Items Set by the IRS

  • Annual reporting by retirement plans—one-participant plans are exempt from reporting if plan assets at the end of the year do not exceed $250,000 (and this is not the final year of the plan).
  • Below market loans—low- and no-interest loans can trigger taxable income to the lender; the interest rate for determining whether a loan is below the market rate is fixed by the IRS. An annual blended rate applies for below market loans outstanding for the full year (e.g., 0.73% for 2016).
  • Building improvements—under a safe harbor method for small taxpayers, they can be capitalized if they do not exceed the lesser of $10,000 or 2% of the unadjusted basis of the building as long as the building's unadjusted basis is no more than $1 million.
  • Dollar limits on depreciating vehicles under 6,000 pounds—the amount of depreciation each year that the vehicle is owned is capped (the year in which the vehicle is placed in service affects the applicable cap for the remainder of the period of ownership).
  • Deemed depreciation for business vehicles—if expenses for business use of a personal vehicle owned by the taxpayer is figured using the IRS's standard mileage allowance, then the basis of the vehicle is reduced by a set amount per mile (e.g., 24¢ per mile in 2016).
  • Group-term life insurance—the value of coverage over $50,000 that is taxable to employees.
  • Home office deduction—under the simplified method, the deduction is figured at $5 per square foot up to 300 square feet of space.
  • Inclusion amount—the amount of income taken into account for business use of a personal vehicle that is leased.
  • Mileage allowance—the rate per mile used to determine the deduction for business use of a personal vehicle instead of deducting the actual costs.

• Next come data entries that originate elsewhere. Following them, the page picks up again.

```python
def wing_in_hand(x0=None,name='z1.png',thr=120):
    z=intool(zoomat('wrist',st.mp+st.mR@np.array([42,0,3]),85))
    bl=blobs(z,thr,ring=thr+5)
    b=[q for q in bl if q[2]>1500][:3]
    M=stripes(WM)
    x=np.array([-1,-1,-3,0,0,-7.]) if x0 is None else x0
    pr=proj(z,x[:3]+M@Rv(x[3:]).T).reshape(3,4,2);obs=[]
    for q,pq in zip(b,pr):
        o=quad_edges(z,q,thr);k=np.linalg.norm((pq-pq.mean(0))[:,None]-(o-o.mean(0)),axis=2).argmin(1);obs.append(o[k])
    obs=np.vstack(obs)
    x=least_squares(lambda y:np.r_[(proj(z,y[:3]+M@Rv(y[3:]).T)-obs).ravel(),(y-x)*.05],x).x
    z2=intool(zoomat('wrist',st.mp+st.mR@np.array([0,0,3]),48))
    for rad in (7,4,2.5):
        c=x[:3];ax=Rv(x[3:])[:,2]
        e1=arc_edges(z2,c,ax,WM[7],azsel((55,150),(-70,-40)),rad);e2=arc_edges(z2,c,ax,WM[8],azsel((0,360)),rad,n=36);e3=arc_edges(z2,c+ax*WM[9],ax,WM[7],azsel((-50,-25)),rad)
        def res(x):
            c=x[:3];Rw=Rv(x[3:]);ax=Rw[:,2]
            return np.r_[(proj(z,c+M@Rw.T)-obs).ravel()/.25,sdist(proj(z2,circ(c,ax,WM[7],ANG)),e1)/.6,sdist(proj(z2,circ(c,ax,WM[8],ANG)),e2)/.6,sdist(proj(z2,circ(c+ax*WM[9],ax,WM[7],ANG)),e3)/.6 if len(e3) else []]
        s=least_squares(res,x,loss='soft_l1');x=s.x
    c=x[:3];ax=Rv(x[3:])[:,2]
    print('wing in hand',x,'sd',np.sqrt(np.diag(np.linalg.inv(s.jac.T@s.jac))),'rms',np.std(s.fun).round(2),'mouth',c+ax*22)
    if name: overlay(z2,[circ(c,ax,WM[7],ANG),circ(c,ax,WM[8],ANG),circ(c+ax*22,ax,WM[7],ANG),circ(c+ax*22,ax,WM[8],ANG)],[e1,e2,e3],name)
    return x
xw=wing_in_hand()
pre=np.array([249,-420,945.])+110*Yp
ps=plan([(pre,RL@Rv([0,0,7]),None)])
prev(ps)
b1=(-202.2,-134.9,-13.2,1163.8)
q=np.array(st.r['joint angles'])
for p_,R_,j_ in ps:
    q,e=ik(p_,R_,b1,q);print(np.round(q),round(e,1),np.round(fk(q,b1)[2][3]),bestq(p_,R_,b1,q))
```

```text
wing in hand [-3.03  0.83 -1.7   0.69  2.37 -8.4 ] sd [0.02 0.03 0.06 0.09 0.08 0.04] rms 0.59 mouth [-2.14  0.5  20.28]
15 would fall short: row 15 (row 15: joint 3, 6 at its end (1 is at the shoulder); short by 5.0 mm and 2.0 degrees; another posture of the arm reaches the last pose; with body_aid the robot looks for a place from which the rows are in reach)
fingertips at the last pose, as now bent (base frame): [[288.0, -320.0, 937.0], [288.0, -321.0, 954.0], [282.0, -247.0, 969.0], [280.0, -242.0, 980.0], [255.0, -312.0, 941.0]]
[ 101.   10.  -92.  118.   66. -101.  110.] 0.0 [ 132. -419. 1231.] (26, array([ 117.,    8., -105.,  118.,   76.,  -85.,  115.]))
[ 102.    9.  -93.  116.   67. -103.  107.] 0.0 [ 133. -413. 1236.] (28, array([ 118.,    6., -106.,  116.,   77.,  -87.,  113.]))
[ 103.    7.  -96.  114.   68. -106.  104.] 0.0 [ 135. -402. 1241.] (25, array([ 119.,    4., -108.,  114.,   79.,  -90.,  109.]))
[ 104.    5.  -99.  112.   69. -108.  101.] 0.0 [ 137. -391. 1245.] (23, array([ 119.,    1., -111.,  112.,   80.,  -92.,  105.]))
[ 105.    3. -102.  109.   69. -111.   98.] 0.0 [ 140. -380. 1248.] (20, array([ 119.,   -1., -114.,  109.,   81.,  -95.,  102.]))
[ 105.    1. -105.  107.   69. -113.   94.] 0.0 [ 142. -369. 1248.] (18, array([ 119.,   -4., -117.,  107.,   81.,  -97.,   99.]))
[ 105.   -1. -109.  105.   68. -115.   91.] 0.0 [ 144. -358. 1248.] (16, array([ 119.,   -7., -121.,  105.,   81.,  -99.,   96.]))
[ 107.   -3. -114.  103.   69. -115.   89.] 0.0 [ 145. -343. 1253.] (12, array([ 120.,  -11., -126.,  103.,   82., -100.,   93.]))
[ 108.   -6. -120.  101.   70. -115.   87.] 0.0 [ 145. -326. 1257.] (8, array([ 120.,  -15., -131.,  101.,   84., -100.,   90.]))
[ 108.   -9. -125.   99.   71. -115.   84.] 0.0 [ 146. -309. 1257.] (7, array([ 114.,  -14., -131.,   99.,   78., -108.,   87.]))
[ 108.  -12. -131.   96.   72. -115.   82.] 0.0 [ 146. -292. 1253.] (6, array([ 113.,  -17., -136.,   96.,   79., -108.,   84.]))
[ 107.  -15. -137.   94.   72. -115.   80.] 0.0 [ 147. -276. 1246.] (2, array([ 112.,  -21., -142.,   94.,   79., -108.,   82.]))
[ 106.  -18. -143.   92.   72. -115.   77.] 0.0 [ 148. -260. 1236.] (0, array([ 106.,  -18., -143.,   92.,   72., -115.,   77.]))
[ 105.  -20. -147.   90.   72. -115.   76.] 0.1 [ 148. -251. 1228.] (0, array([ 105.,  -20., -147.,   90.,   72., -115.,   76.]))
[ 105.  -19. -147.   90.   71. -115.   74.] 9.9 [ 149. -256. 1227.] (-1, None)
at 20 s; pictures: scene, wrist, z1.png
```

  • Per diem travel rates—the IRS sets the rate for a daily deduction covering lodging, meals, and incidental expenses for travel to high-cost areas and all other areas within the continental U.S. The General Services Administration also has per diem rates.
  • Simplified Schedule C—it can only be filed if business expenses are $5,000 or less.
  • Travel and entertainment costs—no receipt is required for the cost of travel and entertainment expenses under $75. However, a receipt is required for lodging costs, regardless of amount.